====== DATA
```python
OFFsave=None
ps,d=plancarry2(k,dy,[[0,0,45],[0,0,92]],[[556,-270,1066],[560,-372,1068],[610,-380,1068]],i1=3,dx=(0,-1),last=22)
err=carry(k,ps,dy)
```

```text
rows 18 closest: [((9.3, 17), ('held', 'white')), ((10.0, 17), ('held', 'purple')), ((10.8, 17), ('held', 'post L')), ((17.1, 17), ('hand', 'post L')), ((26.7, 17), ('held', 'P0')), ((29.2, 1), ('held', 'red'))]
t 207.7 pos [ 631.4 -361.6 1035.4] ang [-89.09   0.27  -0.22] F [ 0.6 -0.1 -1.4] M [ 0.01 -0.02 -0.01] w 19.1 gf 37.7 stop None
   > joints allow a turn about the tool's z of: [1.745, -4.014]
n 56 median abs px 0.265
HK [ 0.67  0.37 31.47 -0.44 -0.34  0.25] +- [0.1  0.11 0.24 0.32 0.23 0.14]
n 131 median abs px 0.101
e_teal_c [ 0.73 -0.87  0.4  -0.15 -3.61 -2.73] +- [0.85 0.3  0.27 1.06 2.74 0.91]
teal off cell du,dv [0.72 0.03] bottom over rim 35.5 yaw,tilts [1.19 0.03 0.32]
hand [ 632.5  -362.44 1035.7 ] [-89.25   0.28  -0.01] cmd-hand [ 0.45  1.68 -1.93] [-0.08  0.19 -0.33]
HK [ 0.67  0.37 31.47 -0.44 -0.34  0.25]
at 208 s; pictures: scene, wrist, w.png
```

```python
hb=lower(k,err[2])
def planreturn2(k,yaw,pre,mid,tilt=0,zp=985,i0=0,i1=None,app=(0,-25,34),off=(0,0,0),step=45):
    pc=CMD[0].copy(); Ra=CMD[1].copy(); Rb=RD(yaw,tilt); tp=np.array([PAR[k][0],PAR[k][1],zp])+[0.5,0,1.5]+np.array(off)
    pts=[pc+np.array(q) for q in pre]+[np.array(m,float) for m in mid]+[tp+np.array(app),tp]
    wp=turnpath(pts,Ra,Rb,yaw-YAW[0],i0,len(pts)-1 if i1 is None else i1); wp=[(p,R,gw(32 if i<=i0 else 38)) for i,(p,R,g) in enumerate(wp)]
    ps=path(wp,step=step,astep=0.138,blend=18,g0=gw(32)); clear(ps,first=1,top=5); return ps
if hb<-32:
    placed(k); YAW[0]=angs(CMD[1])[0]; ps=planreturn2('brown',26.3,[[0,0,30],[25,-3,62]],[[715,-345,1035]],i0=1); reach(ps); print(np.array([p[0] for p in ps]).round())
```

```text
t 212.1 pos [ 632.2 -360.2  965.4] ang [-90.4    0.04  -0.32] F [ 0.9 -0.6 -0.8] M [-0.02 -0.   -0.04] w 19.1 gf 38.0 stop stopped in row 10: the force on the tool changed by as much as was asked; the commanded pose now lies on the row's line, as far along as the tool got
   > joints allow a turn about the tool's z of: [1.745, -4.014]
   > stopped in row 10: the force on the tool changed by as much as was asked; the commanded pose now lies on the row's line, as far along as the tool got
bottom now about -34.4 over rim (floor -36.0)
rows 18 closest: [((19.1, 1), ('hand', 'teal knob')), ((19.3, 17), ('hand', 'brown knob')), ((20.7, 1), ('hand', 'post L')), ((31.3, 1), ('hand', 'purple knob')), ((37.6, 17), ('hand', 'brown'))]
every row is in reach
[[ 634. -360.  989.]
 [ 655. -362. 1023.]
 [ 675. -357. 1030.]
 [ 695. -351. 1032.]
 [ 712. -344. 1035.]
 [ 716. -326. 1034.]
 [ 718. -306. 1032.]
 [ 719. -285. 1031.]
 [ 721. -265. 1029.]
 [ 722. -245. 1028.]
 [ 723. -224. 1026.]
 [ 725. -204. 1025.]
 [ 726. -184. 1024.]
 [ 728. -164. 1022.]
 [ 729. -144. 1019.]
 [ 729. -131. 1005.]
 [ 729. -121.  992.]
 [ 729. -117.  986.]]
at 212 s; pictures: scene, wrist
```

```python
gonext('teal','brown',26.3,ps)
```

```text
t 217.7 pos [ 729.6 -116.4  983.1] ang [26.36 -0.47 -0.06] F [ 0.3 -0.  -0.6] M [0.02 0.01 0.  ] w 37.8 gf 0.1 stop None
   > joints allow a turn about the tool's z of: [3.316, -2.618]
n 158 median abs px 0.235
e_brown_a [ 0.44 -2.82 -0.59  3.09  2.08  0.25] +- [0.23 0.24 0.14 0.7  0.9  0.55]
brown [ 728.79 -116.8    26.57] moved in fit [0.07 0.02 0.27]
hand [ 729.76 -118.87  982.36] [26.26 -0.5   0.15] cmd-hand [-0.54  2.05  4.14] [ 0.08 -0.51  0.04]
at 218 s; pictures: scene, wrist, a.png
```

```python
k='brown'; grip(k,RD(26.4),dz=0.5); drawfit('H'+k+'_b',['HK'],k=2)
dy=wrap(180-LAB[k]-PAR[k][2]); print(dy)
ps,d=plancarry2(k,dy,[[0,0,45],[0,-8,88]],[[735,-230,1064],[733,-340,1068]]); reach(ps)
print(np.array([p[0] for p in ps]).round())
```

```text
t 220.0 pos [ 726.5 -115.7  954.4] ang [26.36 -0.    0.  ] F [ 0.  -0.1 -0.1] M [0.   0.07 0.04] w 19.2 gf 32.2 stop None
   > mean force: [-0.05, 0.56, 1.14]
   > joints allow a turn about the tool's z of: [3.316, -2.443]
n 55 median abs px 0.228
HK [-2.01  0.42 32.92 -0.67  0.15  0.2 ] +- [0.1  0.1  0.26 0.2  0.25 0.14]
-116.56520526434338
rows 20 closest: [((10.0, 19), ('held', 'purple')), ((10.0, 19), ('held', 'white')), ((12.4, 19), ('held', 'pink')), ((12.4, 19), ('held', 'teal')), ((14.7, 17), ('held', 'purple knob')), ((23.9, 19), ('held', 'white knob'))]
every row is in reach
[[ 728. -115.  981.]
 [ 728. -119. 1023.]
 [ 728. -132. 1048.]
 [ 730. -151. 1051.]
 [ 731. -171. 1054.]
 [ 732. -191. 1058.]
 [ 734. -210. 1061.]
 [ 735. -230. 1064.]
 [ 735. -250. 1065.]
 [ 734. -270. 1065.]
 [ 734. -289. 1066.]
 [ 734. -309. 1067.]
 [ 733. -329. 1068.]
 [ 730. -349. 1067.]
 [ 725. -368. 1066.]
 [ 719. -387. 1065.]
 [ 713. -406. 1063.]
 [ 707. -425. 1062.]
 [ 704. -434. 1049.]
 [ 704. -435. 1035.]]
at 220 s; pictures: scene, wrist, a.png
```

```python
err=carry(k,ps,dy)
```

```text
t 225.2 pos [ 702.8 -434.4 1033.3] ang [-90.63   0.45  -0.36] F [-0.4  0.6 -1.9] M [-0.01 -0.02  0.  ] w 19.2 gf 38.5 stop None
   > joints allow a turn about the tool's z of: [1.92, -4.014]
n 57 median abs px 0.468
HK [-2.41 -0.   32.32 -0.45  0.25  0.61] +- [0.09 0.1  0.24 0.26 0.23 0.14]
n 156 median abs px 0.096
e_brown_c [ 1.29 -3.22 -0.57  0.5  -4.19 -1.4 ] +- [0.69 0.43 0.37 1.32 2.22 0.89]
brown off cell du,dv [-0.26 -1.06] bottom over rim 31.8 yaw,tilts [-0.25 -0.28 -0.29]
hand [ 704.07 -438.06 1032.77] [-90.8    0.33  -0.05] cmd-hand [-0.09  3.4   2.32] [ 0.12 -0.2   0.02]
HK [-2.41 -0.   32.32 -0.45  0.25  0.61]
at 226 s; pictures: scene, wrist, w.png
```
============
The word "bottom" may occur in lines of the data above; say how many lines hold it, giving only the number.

3